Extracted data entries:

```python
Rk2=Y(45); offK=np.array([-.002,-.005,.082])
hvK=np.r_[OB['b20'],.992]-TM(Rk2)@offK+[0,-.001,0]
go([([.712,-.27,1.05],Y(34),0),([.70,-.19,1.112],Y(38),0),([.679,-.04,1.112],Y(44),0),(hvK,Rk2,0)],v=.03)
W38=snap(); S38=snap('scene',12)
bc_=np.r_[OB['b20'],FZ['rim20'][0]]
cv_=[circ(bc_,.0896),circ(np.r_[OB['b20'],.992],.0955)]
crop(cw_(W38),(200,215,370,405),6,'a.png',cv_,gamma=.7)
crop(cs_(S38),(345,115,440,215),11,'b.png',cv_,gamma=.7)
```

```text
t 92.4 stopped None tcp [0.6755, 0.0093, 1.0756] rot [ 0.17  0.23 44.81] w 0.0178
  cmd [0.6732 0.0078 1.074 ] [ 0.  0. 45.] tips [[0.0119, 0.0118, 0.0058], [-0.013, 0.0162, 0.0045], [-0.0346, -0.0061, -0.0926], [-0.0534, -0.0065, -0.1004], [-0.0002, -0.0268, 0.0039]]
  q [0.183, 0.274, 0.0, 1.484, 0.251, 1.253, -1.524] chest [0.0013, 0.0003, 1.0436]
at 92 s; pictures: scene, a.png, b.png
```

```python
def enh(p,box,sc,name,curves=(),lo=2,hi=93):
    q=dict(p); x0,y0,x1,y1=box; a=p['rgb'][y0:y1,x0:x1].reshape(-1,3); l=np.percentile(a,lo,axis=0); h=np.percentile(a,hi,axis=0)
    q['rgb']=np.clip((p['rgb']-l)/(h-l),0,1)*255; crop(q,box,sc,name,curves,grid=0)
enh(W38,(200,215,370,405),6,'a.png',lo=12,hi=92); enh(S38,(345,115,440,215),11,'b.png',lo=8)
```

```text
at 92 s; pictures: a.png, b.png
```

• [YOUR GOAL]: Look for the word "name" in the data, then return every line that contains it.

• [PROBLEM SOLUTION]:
def enh(p,box,sc,name,curves=(),lo=2,hi=93):
    q['rgb']=np.clip((p['rgb']-l)/(h-l),0,1)*255; crop(q,box,sc,name,curves,grid=0)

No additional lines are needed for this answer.